Ciao. Mi chiamo Samuele, e ho otto anni. Li avrò per sempre otto anni, sì. Non diventerò grande, non avrò un futuro, non ho nemmeno più un passato. Però sono qui, insieme a mamma e papà.
Sono stato il primo ad essere stato estratto da sotto le macerie di quel ponte crollato a Genova. Stavamo andando a mangiare dal nonno, per poi imbarcarci sul traghetto e andare in vacanza in Sardegna. Avevamo tutto con noi, caricato in macchina. Quella mattina pioveva forte. “E’ una bomba d’acqua, tesoro, non aver paura. Siamo quasi arrivati dal nonno, adesso mangiamo” diceva la mamma.
Poi quel rumore, come una bomba vera. Io una bomba vera non lo so come fa, ma sembrava di essere in quelle scene dei film. Volevo stringere il mio pallone, per non perderlo, invece è rotolato via, fuori dalla macchina. E’ diventato tutto buio.

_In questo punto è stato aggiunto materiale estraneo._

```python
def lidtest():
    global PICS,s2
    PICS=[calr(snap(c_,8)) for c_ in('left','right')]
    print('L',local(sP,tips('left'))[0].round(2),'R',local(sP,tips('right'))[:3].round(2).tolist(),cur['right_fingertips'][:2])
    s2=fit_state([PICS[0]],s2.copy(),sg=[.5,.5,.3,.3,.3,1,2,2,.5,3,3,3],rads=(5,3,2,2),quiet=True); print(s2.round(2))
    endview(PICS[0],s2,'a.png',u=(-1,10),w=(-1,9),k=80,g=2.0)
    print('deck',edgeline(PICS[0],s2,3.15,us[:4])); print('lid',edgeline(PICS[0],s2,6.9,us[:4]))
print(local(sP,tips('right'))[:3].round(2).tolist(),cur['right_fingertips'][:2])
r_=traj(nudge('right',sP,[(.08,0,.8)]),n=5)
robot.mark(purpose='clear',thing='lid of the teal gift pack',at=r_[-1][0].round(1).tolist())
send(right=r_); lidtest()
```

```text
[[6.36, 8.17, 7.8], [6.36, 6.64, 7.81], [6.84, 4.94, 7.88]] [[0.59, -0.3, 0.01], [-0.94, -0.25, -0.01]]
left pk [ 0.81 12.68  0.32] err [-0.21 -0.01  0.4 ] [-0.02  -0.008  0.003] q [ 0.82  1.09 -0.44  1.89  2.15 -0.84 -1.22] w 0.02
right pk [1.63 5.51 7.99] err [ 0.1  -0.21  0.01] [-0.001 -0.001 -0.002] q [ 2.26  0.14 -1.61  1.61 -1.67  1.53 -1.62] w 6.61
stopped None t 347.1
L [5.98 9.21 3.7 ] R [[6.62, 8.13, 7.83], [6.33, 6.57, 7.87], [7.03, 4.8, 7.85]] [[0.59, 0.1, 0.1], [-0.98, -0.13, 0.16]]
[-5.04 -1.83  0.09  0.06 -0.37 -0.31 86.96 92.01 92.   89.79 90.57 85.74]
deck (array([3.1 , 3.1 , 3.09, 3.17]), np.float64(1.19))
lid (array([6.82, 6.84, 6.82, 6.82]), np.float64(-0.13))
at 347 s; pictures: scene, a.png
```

Ho sentito delle voci gridare “Qui, venite qui!” e ho visto un signore con una divisa che stava scavando con le mani fra il terriccio e le pietre per raggiungermi, poi mi ha preso con le sue mani forti rigate di sangue e di pioggia, mi ha stretto tra le braccia e mi ha portato via da lì. Ecco, io lo guardavo mentre piangeva, camminando sui detriti per portarmi lontano da quel luogo terribile. Volevo prendere il mio pallone, era lì, ma le mie mani non riuscivano ad afferrarlo. Erano diventate trasparenti, come fatte di luce.
E mentre quell’uomo si allontanava portando via il mio corpo oramai senza vita, ho pensato che se fossi diventato grande avrei voluto fare come lui. Uno di quegli uomini con la divisa che stavano facendo il possibile e l’impossibile in cerca di un miracolo. Una di quelle persone che in silenzio e senza proclami giorno dopo giorno, notte dopo notte, puliscono la coscienza di tutti. Avrei voluto essere come lui, spendermi senza risparmiare forze per tentare di salvare le persone e piangere trovando solo cadaveri. O forse sarei diventato ingegnere, e avrei progettato un ponte che avrebbe, invece, salvato tutti.